11-14-02, Danny McBride
Mid Course Correction
By Danny McBride
IPS Features
The results are in and the experts are telling us what they mean. According to almost every talking head, the Republicans have won a big victory in the House and Senate, and now George W. Bush can do as he sees fit without any interference from those pesky Democrats. Like the old Brylcreem ad used to say, “A little Daschle do ya!!” And Gephardt? Well, that gives you Tom, Dick and Hurry-up-and-get-out-of-the-way.
Over here on the California Coast, however, we have two Democrats as Senators, both women- -neither of whom had to run this time- -a Democrat reëlected in a walk as Governor, albeit a brisk walk, and our local House of Representatives member in this neighborhood is also a Democrat who won with 71 percent of the vote (although down from 83 percent two years ago). So all the hoopla of the Media Elite doesn’t quite resonate.
Tim Russert sits holding up his kid’s Etch-A-Sketch board, or whatever, telling us that there are now 47 Democrats in the Senate, or is it 48, and 51 Republicans, or is it 52, and one Independent, as if we were choosing up sides for a Saturday afternoon flag-football game on the lawn. Guess what? It takes 60 votes to get anything done, so it doesn’t matter which team has one or two more members. They are still going to have to compromise on the big ticket items, or nothing happens.
Here in California, as everywhere across America, disgusted voters stayed away from the polls in droves. According to final figures reported in The Sacramento Bee, only 44.8 percent of registered voters bothered to cast ballots. According to The Los Angeles Times, it was the absolute lowest voter turnout since accurate record keeping began in California in 1910. And that figure is misleading because it doesn’t tell you how many people haven’t even bothered to register to vote, realizing there is no choice anywhere about anything. In actual numbers, approximately 6.9 million voters turned out in a state with 30 million citizens, 15 million of them registered voters. Pitiful.
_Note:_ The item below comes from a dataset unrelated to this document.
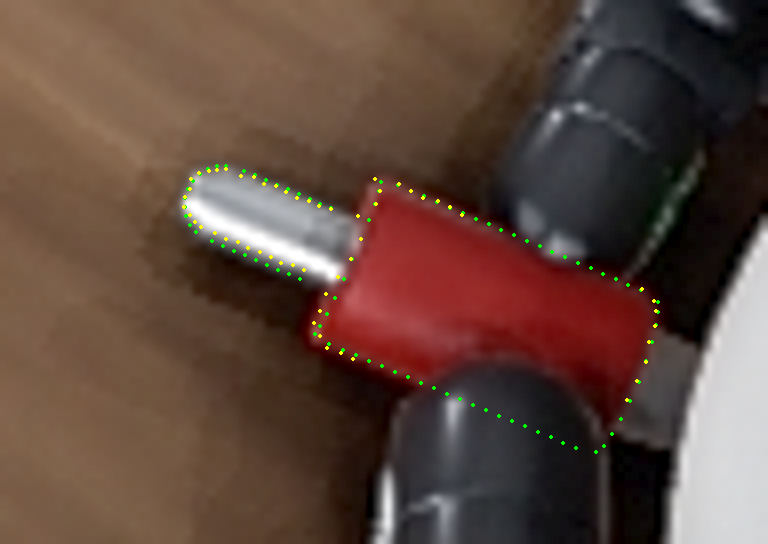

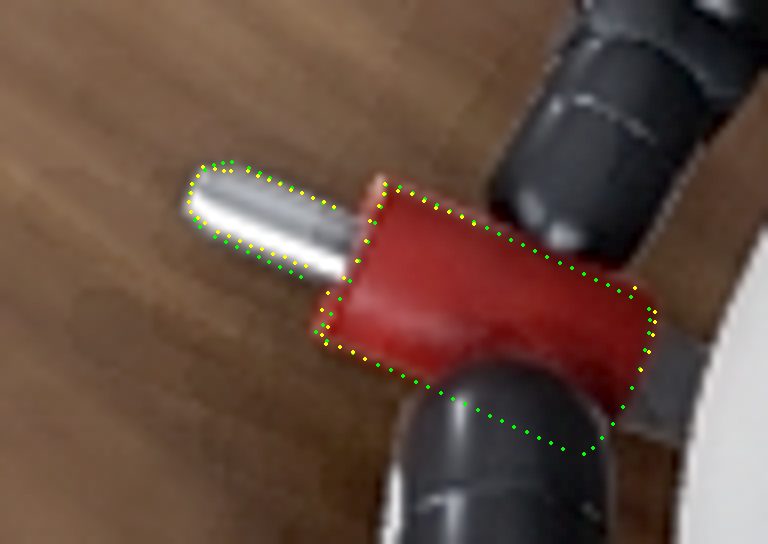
Using our governor’s race as an example, although similar results abound throughout the country, the winner came home with 47 percent of the vote over his opponent who had 42 percent of the vote. But what is that really? Less than half of the registered voters voted, and fewer than half of them voted for the governor. So he was voted in with something like 22 or 23 percent of the electorate rushing to acclaim him, although that figure is way smaller when you factor in the eligible not-even-gonna-bother-to-register-to-vote voters. A friend who is thoroughly disgusted with it all, quotes the old saw- -“Don’t vote- -It only encourages them”.
So this great Republican mandate, as some partisans have called it, isn’t quite as unanimous as it may seem on the surface. And you only have to think back to 1994’s Contract-On-America and the Newt Gingrich Hit-Man Mob-Squad to realize how transient these little blips in the radar are.
If the much ballyhooed War With Iraq (that’s www.wwi.com) gets underway just as the new swearing in ceremonies conclude in January, it will seem as well orchestrated as the Florida 2000 presidential elections, and with all of the acrid aftertaste.
Having chased the useless Dick (“Picture ME as President”) Gephardt and the whiny Tom (South Dakota is too important) Daschle back to their respective corners for a time out, it could create an opening for a strong voice to take up the role of the Loyal Opposition- -someone who can speak up to Rummy and the gang. Someone who can challenge Cheney and call G W on his hand. Someone, someone, hmmm…
You know, it’s probably going to be a Republican and not a Democrat. Someone who still has a bone to pick over past misdeeds. Someone in the “John McCain” category, although perhaps not McCain himself.
But if you want a Democrat who knows something about international terrorism, and who, in fact, co-wrote the report on Al Qaeda and other terrorists that was much ignored at the onset of Bush II, maybe Gary Hart will speak up. The former Colorado Senator would have made a formidable opponent to Bush I if it hadn’t been for his Monkey Business. But in light of Bill Clinton, that all seems like a Boy Scout prank now.
There is no one in “official” opposition to the president now so forget about the sagging economy, or health care, or prescription drugs or any other issue other than WAR. WAR WAR WAR!!!
At least you can say you didn’t vote for it, even if you didn’t oppose it.
Maybe we could think about trading in Condi Rice for Donna Rice. There’s a recipe for success. Gris gris gumbo ya ya!!